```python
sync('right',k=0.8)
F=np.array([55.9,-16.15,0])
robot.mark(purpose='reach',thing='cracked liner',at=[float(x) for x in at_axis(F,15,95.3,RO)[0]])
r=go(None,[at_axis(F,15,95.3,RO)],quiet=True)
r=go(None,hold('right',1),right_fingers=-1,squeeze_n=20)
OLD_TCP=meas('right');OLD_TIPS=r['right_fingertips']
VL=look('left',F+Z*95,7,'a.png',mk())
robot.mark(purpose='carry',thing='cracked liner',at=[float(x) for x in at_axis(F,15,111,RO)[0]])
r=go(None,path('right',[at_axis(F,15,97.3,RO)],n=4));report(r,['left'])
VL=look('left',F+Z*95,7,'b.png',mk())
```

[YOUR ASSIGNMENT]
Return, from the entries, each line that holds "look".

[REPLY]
VL=look('left',F+Z*95,7,'a.png',mk())
VL=look('left',F+Z*95,7,'b.png',mk())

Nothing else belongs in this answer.